Bild: Besser zu hören als zu verstehen: Szene aus „Das Wunder der Heliane“
Am Ende sind alle tot. Das ist in der Oper nicht ungewöhnlich. Zwar wird
dort das Sterben gern mit großen Arien künstlich verlängert, aber
irgendwann ist dann doch Schluss, Vorhang. Hier aber nicht.
Chor und Statisten liegen schon längst auf der Bühne herum, vom Schicksal
dahingerafft. Auch das Zentralpaar ist tot, singt aber dennoch weiter. Es
nimmt kein Ende, immer wieder fällt ein Vorhang und geht doch wieder hoch,
weil noch einmal gesagt werden muss, dass die wahre Liebe erst nach dem Tod
anfängt. Deswegen hat sich der Liebhaber schon im zweiten Akt von „Das
Wunder der Heliane“ selbst erstochen. Die Frau weckt ihn im dritten Akt
wieder auf, nur um sich dafür vom Ehemann erdolchen zu lassen. So erst
können die beiden ihr Schlussduett einer christlich gemeinten Erlösung
anstimmen, mausetot eigentlich, aber gerade darum in einem wahren Schaumbad
süßesten Wohlklangs schwimmend.
Heiliger Bimbam! Viele Opern leiden an ihren schlechten Textbüchern. Ein so
unfassbar schlechtes wie dieses hat es jedoch kaum je auf die Bühne
gebracht. Ein frustrierter König verbietet seinem Volk das Lachen und das
Vögeln, aus der Fremde kommt ein Erlöser, der sofort eingesperrt und zum
Tode verurteilt wird. In der Nacht vor der Hinrichtung kommt die Königin in
die Zelle, zieht sich splitternackt aus, lässt ihn dann aber doch nicht
ran, weswegen es danach zwei Akte lang um die Frage geht, ob sie nun eine
Hure oder eine Heilige sei.
## Nach Hollywood, weg von den Nazis
Wahrscheinlich wie immer beides, und Christof Loy, der Regisseur, ist ein
wahrer Held der Demut vor dem Kunstwerk, das er und sein Dirigent Marc
Albrecht trotz allem in diesem Stück zu erkennen glauben.
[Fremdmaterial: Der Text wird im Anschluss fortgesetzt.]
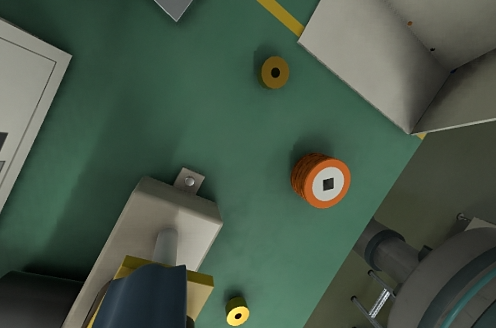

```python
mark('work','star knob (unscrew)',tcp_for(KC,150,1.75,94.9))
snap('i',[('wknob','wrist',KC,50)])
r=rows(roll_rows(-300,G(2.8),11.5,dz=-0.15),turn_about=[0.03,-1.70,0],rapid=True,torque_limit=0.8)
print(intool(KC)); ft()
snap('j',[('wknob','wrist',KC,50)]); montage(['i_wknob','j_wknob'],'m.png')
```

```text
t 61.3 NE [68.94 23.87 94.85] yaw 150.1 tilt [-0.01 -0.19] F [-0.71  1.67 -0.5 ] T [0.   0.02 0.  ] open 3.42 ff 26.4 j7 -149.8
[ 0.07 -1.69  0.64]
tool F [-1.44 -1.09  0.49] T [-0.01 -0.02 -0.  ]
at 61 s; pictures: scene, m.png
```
Es ist 1927 an der Hamburger Staatsoper uraufgeführt worden. Mit wenig
Erfolg zwar, doch Erich Wolfgang Korngold war ein damals sehr geschätzter,
überall gespielter Komponist von Opern, Liedern, Kammer- und
Orchestermusik. Er war österreichischer Jude, floh vor den Nazis nach
Hollywood, wo er dann als Chefkomponist bei Warner Brothers Maßstäbe der
Filmmusik setzte, die bis heute stilprägend sind. Diese Karriere hat ihn
nach dem Krieg zum zweiten Mal aus Deutschlands Kulturleben vertrieben,
weil die Moderne jetzt auch den musikalischen Kahlschlag forderte und das
Komponieren tonaler Orchestermusik für ein Verbrechen hielt.
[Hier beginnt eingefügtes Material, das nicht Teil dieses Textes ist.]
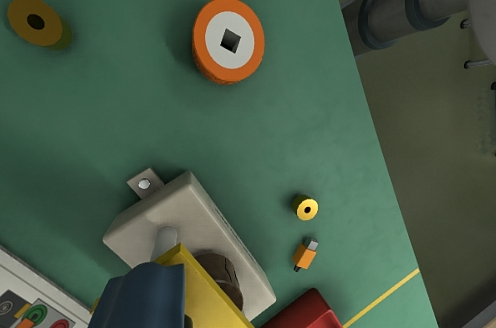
Natürlich ist das dummes Zeug, und es lohnt sich sehr wohl, genau
hinzuhören. Das ist nicht schwer, denn Korngold ist ein Meister der Farben
und Melodien. Das Adjektiv „sinnlich“ wäre eine Untertreibung für diese
Musik, die mit sehr genau ausbalancierten, manchmal minutiös kleinteiligen,
filigranen Instrumentalstimmen, dann wieder mit laut schmetternden
Akkordwänden immer nur versucht, die Schönheit des menschlichen Gesangs zu
feiern.
## Schwelgen im Klang
Das ist oft verführerisch, aber manchmal auch ermüdend vorhersehbar, weil
Korngold die Kraft fehlt, große, dramatische Spannungsbögen aufzubauen.
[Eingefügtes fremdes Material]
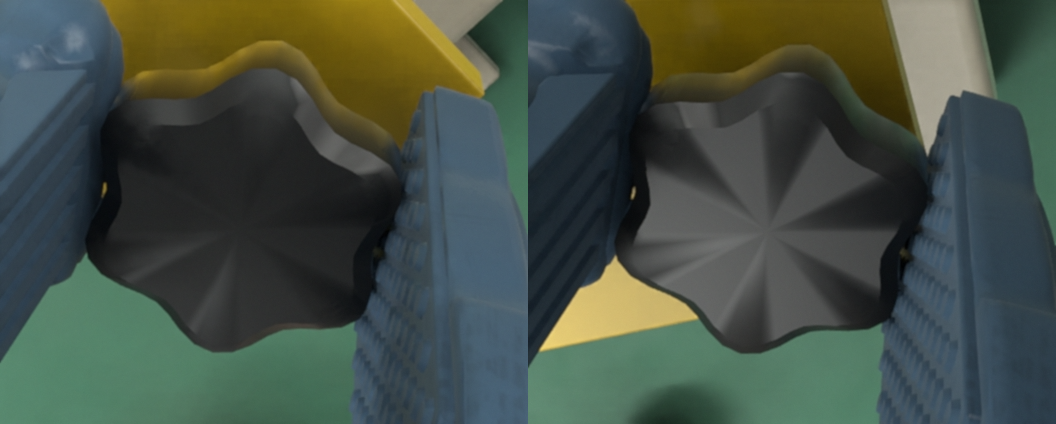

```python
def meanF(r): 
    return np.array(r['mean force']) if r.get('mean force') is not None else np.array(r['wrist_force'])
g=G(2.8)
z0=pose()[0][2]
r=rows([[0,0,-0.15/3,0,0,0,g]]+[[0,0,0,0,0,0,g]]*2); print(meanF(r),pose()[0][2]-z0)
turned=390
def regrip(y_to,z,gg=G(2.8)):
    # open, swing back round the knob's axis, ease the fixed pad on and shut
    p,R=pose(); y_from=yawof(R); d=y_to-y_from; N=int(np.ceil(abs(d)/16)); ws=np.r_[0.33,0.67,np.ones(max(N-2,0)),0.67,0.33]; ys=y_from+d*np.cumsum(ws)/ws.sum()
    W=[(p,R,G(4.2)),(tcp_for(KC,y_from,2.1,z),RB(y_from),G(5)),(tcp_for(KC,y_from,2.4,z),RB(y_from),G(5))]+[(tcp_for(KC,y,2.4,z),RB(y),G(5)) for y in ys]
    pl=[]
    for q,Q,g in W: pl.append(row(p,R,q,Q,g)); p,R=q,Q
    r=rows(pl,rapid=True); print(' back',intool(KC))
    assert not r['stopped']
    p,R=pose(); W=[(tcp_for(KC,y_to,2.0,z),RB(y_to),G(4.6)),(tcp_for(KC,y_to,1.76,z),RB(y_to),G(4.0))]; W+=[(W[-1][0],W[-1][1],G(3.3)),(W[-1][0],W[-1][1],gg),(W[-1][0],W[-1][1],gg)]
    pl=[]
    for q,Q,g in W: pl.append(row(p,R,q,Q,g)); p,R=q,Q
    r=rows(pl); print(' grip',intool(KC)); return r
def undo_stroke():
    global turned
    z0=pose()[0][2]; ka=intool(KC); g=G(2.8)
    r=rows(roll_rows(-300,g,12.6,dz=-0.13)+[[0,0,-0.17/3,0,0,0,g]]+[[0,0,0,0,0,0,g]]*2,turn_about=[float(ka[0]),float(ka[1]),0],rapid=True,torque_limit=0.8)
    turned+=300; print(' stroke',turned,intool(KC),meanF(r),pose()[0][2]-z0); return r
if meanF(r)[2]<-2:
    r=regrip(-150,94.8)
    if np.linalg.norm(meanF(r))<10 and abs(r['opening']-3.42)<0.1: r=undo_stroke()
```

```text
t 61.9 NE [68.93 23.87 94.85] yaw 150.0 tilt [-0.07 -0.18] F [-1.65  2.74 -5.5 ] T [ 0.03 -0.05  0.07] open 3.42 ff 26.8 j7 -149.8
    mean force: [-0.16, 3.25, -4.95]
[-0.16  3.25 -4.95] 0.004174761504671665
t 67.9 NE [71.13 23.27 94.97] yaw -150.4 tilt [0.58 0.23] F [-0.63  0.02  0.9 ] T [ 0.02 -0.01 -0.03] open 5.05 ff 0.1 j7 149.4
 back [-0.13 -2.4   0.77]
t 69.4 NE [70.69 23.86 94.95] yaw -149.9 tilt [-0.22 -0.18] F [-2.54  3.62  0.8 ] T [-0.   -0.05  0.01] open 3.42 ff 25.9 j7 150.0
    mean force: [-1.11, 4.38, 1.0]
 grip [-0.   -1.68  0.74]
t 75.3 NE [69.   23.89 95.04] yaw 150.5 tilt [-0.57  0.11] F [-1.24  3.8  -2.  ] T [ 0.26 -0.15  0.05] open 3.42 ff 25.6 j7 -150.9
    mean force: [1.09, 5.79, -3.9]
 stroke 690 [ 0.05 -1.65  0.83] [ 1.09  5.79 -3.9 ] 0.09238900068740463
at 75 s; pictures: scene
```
Sein Schwelgen im Klang kann den Text nicht gestalten, nur untermalen und
gestisch nachahmen.
Das ist in diesem Fall ein Verhängnis. Der Text, den Korngold tatsächlich
vertont hat, stammt zwar von Hans Müller-Einigen, einem professionellen
Allzweckliteraten, der unter anderem Libretti für Oscar Straus und Ralph
Benatzky schrieb. Aber er beruht auf dem Stück „Die Heilige“ des 1919 im
Alter von 24 Jahren verstorbenen Lyrikers Hans Kaltneker. Das Manuskript
mit dem Untertitel „Mysterium für Musik“ ist heute verschollen. Der ständ…
kranke, hauptsächlich in Kurhäusern lebende junge Mann fantasierte sich
eine Religion herbei, in der die christliche Sünde des Geschlechts die
wahre Erlösung sein sollte.
Korngold hatte zuvor schon Gedichte von Kaltneker vertont, was ihn aber an
dieser pubertären, literarisch überaus dürftigen Vision gereizt hat, kann
auch Loy nicht erklären. Der Musik zuliebe verzichtet er glücklicherweise
auf jeden Versuch, irgendetwas davon zu retten oder gar zu aktualisieren.
## Wortlaut des Unsinns
Sein Bühnenbildner Johannes Leiacker hat ihm einen holzgetäfelten, trüben
Saal gebaut, bei Bedarf mit hartem Neonlicht an der Decke ausleuchtbar.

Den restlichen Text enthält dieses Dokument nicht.